Também de outra parte – e de outras circunstâncias vêm Lavínia e Ernani. Essas serão em parte esclarecidas ao espectador no flash back que surge na metade do filme como um corte seco e súbito, quase brutal, que a princípio desconcerta, mas depois joga luz sobre os personagens. E, como joga luz, convém deixá-lo na sombra, em respeito aos que ainda não viram o filme.

Basta dizer que a Amazônia será palco de um encontro inusitado. As filmagens foram realizadas em parte no Pará, nos arredores de Santarém e Itaituba, às margens do Tapajós, afluente do Amazonas. Lá, encontramos esse personagem talvez romântico e desiludido: Cauby; uma mulher de passado misterioso e temperamento oscilante como as marés: Lavínia; um pastor que destoa do estereótipo em geral associado a esses religiosos: Ernani. Os três, vividos por intérpretes magníficos e entregues por completo aos seus papéis. Uma palavra sobre Ernani: “Não quisemos vincular a figura do pastor Ernani a nenhuma ideia de fanatismo religioso; ele é apenas um idealista”.

Outro personagem é o ambiente, o local, as gentes. A cidade amazônica, na qual Cauby alugou uma ampla casa e onde revela suas fotografias. Palco também das tórridas cenas de amor entre ele e Lavínia. E também dos concorridos sermões de Ernani, das reivindicações dos moradores, da luta pela terra e pela preservação da natureza. Tudo entra na costura do filme de maneira natural. É como se documentário e ficção dialogassem e se entrelaçassem. Um grande e dilacerado caso de amor tendo por pano de fundo um grande e dilacerado país. Alguns figurantes, como Magnólio de Oliveira, no papel de Chico Chagas, são notáveis. Antonio Pitanga, pai de Camila, faz uma pequena e marcante aparição, no papel de superior de Ernani.

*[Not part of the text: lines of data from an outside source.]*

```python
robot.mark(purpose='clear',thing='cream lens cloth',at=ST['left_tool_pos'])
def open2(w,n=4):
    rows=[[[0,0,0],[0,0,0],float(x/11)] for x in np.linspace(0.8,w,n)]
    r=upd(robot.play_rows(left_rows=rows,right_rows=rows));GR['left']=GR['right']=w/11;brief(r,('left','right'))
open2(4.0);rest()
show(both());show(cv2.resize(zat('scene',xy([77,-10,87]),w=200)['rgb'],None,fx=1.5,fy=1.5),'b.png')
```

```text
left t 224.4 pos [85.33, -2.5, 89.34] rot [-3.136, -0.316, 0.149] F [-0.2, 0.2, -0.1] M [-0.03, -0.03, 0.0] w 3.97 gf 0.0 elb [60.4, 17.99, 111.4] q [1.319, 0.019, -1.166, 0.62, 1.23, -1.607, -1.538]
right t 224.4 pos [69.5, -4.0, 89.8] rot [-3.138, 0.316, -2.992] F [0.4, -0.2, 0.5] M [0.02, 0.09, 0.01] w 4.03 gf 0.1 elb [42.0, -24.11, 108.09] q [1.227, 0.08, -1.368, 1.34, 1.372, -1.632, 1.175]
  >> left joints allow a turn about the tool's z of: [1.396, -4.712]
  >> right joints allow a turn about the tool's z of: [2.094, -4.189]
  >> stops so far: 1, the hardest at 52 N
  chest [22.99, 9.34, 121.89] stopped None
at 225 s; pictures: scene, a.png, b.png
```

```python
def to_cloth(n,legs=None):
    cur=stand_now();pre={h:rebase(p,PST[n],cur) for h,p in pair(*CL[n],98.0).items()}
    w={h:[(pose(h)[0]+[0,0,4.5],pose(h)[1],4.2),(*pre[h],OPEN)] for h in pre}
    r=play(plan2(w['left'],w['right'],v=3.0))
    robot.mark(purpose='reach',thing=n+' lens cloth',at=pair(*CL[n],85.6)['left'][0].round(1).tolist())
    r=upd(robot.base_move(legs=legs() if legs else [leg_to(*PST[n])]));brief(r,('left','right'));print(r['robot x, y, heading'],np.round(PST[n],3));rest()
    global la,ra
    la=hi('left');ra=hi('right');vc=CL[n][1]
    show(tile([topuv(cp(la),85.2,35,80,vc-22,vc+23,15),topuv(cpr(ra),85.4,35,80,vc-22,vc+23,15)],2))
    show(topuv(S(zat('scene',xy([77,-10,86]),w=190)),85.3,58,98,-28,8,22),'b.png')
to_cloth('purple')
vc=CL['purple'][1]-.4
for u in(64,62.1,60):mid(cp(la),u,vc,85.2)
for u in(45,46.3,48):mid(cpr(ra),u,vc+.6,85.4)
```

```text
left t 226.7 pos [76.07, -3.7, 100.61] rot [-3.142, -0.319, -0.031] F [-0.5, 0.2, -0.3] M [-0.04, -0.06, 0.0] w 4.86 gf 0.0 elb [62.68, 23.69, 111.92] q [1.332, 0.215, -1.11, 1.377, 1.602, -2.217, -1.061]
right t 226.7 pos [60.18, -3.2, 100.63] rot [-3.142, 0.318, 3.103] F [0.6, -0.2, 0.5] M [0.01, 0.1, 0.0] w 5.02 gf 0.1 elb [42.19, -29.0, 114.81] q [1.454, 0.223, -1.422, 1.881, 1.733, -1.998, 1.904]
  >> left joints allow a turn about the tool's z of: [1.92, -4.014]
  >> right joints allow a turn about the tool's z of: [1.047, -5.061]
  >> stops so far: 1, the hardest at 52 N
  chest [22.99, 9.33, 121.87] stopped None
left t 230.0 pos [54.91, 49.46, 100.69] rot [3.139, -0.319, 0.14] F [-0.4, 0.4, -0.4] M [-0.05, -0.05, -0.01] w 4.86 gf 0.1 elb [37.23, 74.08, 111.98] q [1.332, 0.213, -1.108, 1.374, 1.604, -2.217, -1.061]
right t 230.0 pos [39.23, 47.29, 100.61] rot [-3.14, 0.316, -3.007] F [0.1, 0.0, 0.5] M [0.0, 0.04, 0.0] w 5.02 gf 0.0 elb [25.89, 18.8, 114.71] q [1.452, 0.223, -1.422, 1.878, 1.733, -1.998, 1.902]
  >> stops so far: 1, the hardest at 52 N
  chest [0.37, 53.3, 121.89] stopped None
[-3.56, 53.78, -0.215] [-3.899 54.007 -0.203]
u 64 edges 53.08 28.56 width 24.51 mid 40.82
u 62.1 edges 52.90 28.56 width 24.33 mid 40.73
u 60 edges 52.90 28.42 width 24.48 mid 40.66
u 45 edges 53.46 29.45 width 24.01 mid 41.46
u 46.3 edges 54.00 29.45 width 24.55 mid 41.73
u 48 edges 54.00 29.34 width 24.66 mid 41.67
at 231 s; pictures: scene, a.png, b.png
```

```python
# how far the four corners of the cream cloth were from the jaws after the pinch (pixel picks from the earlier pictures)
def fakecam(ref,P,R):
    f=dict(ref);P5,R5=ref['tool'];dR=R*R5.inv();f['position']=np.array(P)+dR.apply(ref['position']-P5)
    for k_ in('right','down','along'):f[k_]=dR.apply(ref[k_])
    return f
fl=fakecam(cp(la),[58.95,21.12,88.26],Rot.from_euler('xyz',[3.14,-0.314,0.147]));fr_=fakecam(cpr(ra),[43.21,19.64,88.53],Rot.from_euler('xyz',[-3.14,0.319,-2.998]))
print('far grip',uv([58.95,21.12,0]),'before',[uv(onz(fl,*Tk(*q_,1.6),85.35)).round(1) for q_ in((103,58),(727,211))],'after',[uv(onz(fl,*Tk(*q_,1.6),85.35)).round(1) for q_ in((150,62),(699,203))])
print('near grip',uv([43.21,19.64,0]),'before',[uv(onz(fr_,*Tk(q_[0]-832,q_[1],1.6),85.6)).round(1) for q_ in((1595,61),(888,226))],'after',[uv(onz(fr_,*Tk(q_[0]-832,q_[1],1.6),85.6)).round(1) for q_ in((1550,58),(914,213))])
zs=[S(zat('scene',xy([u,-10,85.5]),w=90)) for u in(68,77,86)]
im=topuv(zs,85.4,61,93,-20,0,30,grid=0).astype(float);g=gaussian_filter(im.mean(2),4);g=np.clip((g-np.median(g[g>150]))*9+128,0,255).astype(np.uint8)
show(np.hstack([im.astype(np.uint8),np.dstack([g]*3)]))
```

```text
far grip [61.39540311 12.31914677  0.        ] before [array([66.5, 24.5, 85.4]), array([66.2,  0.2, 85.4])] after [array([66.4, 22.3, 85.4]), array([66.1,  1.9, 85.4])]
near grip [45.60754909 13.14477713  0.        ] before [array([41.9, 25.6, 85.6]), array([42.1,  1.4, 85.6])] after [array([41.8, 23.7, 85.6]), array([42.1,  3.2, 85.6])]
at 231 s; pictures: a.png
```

Esses personagens são vistos ora de perto, ora mais afastados, para que o contexto se imponha. A câmera “escreve” essa relação. Ora muito próxima aos personagens, em seguida se afasta para abarcar o entorno. Há um fluir suave das imagens, na contracorrente da estética publicitária dominante no cinema brasileiro. O efeito se explica pelo método: “Filmamos sempre em planos sequência (sem cortes), até o final de cada bobina de oito minutos”, explicam Beto Brant e Renato Ciasca, os diretores parceiros. Pergunto se a parceria não coloca muito problemas a eles, mas Beto diz que o costume de trabalhar em equipe torna tudo muito natural. É a segunda parceria entre os dois como diretores (a primeira foi em Cão sem Dono) e a quinta, tendo Beto como cineasta e Renato como produtor. É uma velha amizade e uma antiga colaboração, que torna a “sociedade” autoral algo simples e complementar.

Há que se falar também do surpreendente registro visual do filme. Já se disse que ele em nada se parece como a pouco inspirada estética dominante do cinema brasileiro atual. O que não se disse é que ela se deve ao fotógrafo Lula Araújo, descoberto por Beto depois de ver o longa documental Tamboro, ainda inédito comercialmente, dirigido pelo cineasta Sérgio Bernardes. “É um fluxo de imagens, um mergulho no Brasil absolutamente lisérgico”, elogia Beto. Sérgio Bernardes (1944-2007), autor de Desperato, faz em Tamboro um mergulho vertical no Brasil, através dos seus sons e imagens multifacetados. Pode-se dizer que forneceu não apenas o fotógrafo, mas também uma inspiração a Eu Receberia as Piores Notícias dos seus Lindos Lábios.  “Não gosto muito de falar em influências”, diz Beto, mas no caso não posso negar: fui profundamente influenciado por Tamboro”.

É, portanto, a partir tanto do romance como de sua inspiração cinematográfica, que Eu Receberia as Piores Notícias dos seus Lindos Lábios se constrói como um mergulho radical no Brasil, um país de felicidade e dores extremas, de cores e sombras, de pulsão pelo novo e conservadorismo. País de contrastes – como já escreveu alguém. Para retratá-lo um filme perfeito e certinho não bastaria. Melhor uma pintura imperfeita, mas como imagens tão vívidas que nunca nos saem da memória.